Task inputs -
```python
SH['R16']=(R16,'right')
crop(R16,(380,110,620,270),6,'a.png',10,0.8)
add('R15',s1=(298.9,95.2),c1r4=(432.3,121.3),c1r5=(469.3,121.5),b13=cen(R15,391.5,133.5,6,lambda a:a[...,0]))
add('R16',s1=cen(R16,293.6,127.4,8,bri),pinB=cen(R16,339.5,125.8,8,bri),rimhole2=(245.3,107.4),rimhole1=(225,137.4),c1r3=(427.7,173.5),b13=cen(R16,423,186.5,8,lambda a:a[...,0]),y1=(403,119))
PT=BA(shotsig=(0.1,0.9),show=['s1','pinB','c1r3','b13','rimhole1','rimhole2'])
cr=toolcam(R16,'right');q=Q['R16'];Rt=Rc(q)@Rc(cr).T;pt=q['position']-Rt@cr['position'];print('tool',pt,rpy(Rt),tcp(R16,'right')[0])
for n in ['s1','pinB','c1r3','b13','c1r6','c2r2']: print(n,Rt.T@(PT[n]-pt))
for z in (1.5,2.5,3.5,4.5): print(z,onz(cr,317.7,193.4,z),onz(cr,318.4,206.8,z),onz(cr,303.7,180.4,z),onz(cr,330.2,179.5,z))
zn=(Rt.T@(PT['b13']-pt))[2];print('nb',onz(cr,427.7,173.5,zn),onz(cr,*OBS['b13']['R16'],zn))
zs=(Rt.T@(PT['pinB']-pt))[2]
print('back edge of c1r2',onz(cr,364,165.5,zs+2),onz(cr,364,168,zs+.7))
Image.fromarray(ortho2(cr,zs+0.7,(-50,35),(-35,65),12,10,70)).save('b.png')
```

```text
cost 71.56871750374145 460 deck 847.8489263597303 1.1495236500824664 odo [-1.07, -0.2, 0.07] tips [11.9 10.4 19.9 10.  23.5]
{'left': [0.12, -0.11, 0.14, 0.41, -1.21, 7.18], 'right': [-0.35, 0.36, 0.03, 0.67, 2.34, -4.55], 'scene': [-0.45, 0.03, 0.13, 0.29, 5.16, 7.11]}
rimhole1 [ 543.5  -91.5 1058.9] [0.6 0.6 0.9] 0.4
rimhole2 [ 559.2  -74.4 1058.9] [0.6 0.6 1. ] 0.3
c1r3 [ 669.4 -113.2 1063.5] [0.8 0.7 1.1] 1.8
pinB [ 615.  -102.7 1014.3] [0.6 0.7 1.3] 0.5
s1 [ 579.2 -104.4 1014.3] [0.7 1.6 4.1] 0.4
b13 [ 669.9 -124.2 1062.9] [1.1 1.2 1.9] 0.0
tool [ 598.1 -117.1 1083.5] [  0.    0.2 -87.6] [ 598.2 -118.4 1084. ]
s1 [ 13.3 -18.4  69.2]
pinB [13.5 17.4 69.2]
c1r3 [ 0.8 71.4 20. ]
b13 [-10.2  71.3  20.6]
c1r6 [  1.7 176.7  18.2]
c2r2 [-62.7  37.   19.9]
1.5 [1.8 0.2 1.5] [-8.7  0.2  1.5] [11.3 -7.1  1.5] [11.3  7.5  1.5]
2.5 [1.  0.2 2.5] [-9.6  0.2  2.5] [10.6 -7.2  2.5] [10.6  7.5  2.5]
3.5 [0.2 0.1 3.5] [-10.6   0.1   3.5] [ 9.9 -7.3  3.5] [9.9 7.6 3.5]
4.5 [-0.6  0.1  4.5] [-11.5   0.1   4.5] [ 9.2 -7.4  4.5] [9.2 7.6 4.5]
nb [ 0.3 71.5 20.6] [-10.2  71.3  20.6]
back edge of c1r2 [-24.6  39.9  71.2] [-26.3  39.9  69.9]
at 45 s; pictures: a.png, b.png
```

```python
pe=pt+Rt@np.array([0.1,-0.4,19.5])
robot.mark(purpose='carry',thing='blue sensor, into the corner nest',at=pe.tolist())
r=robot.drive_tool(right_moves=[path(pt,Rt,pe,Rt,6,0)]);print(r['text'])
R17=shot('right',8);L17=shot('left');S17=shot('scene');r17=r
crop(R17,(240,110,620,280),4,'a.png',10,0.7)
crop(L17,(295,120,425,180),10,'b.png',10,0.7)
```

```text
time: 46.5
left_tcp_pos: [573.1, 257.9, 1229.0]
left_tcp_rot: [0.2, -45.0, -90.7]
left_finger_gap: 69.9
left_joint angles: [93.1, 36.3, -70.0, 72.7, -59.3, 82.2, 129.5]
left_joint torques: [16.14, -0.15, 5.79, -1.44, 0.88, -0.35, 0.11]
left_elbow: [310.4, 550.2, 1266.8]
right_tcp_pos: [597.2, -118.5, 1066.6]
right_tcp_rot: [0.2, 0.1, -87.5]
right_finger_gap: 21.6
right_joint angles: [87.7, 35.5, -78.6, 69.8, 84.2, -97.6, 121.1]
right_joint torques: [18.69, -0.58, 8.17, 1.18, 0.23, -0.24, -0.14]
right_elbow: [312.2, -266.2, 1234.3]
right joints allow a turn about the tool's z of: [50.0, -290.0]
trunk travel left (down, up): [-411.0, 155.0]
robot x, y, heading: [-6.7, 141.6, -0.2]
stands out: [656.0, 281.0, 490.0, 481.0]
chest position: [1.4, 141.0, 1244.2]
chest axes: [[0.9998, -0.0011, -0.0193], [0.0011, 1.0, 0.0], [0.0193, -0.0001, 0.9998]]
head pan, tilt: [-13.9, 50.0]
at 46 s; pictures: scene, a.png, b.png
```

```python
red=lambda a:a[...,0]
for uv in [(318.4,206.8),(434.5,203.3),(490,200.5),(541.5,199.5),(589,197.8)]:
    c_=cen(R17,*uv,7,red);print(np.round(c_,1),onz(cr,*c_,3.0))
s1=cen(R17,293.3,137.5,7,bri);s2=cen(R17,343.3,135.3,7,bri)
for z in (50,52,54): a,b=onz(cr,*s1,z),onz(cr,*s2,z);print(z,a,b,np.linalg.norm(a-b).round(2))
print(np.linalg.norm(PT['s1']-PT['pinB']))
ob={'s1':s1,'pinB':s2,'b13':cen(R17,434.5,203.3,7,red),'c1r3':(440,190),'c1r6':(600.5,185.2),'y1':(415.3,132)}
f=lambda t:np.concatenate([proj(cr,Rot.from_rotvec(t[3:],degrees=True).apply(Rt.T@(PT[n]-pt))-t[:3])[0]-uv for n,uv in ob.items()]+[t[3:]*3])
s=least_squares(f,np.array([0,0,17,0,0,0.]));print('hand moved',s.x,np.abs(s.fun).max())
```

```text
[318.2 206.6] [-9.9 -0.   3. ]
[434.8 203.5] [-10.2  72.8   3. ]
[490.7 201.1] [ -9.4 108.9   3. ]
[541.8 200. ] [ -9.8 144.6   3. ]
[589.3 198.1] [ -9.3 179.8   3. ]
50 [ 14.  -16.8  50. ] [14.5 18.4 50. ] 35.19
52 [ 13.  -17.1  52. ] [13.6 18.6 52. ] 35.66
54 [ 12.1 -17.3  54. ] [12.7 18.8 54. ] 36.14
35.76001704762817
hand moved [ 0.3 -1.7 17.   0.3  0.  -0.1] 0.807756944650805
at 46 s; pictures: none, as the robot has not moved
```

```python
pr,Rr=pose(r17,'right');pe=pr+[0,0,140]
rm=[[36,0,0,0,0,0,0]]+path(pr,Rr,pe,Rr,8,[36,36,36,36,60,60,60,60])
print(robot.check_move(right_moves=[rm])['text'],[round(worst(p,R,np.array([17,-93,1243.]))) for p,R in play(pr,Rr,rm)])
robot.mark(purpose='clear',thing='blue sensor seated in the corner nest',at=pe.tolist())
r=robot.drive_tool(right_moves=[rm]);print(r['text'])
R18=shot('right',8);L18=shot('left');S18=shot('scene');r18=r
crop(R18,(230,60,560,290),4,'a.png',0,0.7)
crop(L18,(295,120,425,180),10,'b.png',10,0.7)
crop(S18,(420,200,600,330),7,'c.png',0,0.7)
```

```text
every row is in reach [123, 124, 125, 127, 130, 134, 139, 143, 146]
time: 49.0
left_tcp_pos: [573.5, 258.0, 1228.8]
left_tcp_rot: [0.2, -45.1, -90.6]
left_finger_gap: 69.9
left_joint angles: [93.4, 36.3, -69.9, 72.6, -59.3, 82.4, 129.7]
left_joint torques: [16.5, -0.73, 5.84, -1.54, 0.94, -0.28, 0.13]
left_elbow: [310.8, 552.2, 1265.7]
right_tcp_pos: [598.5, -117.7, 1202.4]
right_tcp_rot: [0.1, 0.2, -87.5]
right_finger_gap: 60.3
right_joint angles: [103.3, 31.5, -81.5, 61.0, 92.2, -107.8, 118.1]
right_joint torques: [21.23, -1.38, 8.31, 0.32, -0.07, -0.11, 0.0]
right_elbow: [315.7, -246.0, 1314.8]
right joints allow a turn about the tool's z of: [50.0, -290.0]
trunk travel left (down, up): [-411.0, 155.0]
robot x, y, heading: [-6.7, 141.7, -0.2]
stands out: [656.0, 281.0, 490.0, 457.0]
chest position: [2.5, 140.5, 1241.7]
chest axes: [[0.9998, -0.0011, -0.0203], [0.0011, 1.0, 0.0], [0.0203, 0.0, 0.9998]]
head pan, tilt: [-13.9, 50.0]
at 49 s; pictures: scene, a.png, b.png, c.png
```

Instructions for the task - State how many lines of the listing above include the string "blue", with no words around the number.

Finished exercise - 2